Why I’d dump Centrica plc to buy this top growth stock

Paul Summers thinks those with sufficiently long investing horizons should consider this fast-growing company over FTSE 100 giant Centrica plc (LON:CNA)

| More on:

The content of this article was relevant at the time of publishing. Circumstances change continuously and caution should therefore be exercised when relying upon any content contained within this article.

You’re reading a free article with opinions that may differ from The Motley Fool’s Premium Investing Services. Become a Motley Fool member today to get instant access to our top analyst recommendations, in-depth research, investing resources, and more. Learn More.

Times have been tough for holders of shares in energy giant Centrica (LSE: CNA). Stuck in a seemingly perpetual downward trajectory, the stock now trades 50% lower in price than it did back in 2013. With earnings per share forecast to dip by another 17% in the current financial year (repeating the performance seen in 2016) and customers continuing to leave for more nimble operators offering lower prices, the picture doesn’t look particularly rosy for the £11bn cap over the short-to-medium term.

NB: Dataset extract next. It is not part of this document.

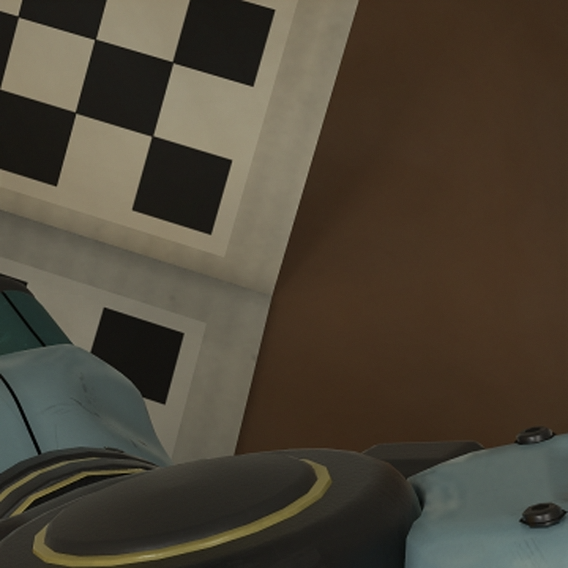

Even Centrica’s major draw as a big dividend payer isn’t quite what it seems. While a forecast 6.3% yield may grab the attention of income-seekers initially, it’s worth pointing out that this payout has remained stagnant over the last couple of years (following an initial cut in 2014) and is only expected to increase by a measly 2% in the current year. With dividend cover also remaining fragile, it’s questionable why investors — aside from the most hardened value hunters and contrarians — would pick Centrica over all the other companies and opportunities available in the market.

A smarter choice?

Given the above, I can’t help thinking that those with longer investing horizons and no immediate need for income should take a closer look at £630m cap, AIM-listed Smart Metering Systems (LSE: SMS). Headquartered in Glasgow, the 22-year-old company connects and operates gas and electricity meters for major energy companies, including — yes, you’ve guessed it — Centrica. 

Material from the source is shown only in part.